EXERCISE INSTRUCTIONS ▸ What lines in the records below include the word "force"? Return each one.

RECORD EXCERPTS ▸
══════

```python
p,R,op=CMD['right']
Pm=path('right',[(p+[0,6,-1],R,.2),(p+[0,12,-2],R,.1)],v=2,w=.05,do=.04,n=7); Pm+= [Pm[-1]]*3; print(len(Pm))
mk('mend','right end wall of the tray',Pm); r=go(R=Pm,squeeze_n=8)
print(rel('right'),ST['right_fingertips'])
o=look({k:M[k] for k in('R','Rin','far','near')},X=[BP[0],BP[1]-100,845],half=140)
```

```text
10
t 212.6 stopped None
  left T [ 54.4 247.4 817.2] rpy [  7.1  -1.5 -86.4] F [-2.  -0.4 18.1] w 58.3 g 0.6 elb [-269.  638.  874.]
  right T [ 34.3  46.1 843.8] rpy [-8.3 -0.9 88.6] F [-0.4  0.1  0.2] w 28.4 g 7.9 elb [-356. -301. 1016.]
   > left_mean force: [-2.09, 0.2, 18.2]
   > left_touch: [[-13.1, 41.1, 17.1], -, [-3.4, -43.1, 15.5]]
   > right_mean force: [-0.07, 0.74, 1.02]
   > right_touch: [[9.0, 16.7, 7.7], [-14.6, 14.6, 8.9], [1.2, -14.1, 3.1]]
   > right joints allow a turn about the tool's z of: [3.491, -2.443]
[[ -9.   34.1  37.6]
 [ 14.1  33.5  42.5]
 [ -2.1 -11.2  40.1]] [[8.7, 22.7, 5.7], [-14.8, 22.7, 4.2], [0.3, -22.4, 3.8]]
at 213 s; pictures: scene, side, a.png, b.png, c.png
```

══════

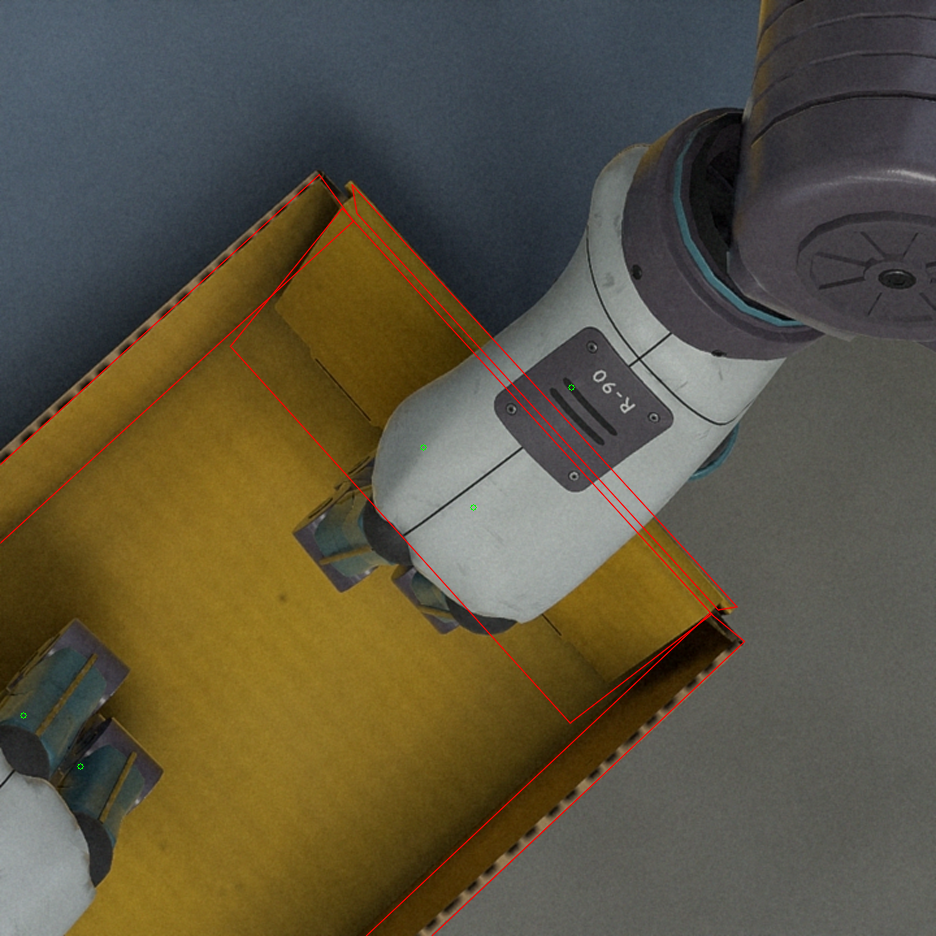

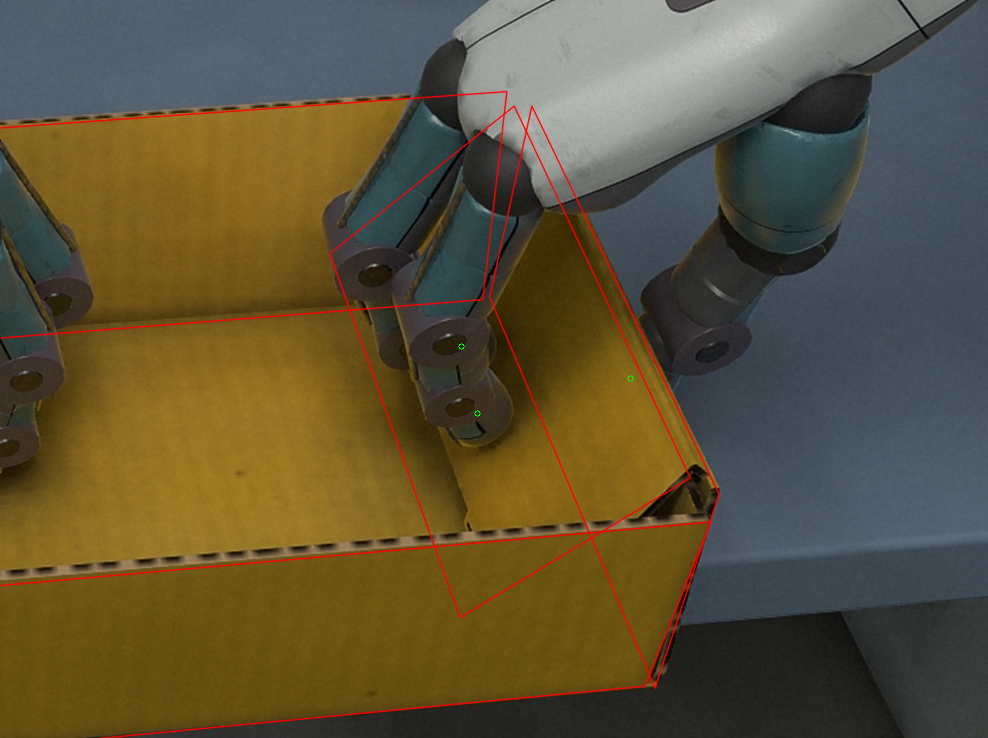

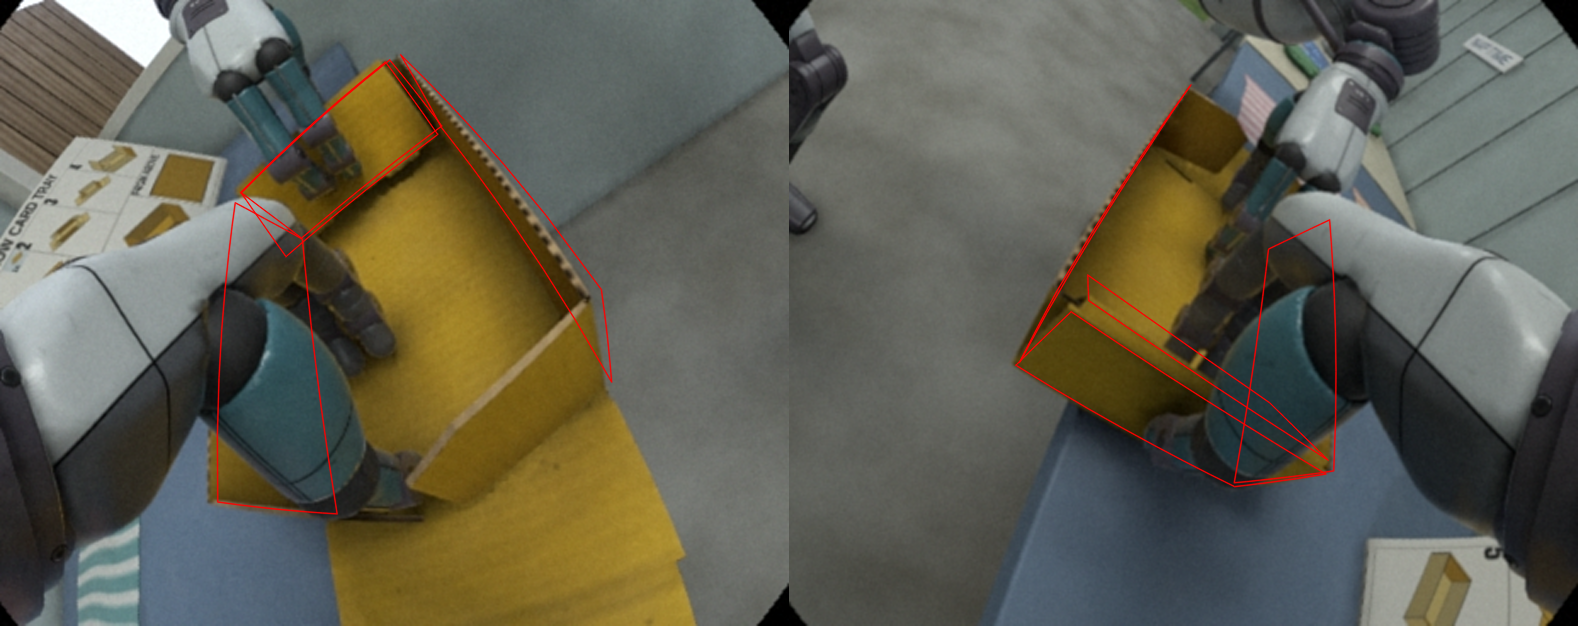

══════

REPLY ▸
   > left_mean force: [-2.09, 0.2, 18.2]
   > right_mean force: [-0.07, 0.74, 1.02]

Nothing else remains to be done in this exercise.